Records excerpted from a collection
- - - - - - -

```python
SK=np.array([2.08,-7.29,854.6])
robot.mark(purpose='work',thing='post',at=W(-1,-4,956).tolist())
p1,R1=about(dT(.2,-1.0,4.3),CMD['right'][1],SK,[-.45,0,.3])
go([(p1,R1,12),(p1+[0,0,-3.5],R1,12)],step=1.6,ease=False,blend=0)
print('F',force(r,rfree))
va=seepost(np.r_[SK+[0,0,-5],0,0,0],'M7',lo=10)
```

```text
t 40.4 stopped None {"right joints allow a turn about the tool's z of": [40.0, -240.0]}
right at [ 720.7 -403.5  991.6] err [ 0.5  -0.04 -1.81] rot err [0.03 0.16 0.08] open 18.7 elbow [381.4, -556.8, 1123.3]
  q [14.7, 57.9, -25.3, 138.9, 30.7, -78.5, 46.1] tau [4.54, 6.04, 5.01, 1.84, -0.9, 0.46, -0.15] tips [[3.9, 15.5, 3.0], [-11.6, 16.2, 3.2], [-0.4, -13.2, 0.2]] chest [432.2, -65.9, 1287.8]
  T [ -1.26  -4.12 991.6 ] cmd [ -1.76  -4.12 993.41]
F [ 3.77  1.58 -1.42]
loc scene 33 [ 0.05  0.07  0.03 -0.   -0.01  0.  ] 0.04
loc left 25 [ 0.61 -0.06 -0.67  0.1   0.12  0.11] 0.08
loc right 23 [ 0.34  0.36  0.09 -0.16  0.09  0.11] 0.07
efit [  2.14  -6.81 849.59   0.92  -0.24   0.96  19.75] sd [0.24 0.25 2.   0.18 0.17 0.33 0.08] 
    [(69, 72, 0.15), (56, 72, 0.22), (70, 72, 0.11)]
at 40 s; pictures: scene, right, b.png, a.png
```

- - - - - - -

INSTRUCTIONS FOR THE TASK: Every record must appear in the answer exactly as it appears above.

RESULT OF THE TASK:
```python
SK=np.array([2.08,-7.29,854.6])
robot.mark(purpose='work',thing='post',at=W(-1,-4,956).tolist())
p1,R1=about(dT(.2,-1.0,4.3),CMD['right'][1],SK,[-.45,0,.3])
go([(p1,R1,12),(p1+[0,0,-3.5],R1,12)],step=1.6,ease=False,blend=0)
print('F',force(r,rfree))
va=seepost(np.r_[SK+[0,0,-5],0,0,0],'M7',lo=10)
```

```text
t 40.4 stopped None {"right joints allow a turn about the tool's z of": [40.0, -240.0]}
right at [ 720.7 -403.5  991.6] err [ 0.5  -0.04 -1.81] rot err [0.03 0.16 0.08] open 18.7 elbow [381.4, -556.8, 1123.3]
  q [14.7, 57.9, -25.3, 138.9, 30.7, -78.5, 46.1] tau [4.54, 6.04, 5.01, 1.84, -0.9, 0.46, -0.15] tips [[3.9, 15.5, 3.0], [-11.6, 16.2, 3.2], [-0.4, -13.2, 0.2]] chest [432.2, -65.9, 1287.8]
  T [ -1.26  -4.12 991.6 ] cmd [ -1.76  -4.12 993.41]
F [ 3.77  1.58 -1.42]
loc scene 33 [ 0.05  0.07  0.03 -0.   -0.01  0.  ] 0.04
loc left 25 [ 0.61 -0.06 -0.67  0.1   0.12  0.11] 0.08
loc right 23 [ 0.34  0.36  0.09 -0.16  0.09  0.11] 0.07
efit [  2.14  -6.81 849.59   0.92  -0.24   0.96  19.75] sd [0.24 0.25 2.   0.18 0.17 0.33 0.08] 
    [(69, 72, 0.15), (56, 72, 0.22), (70, 72, 0.11)]
at 40 s; pictures: scene, right, b.png, a.png
```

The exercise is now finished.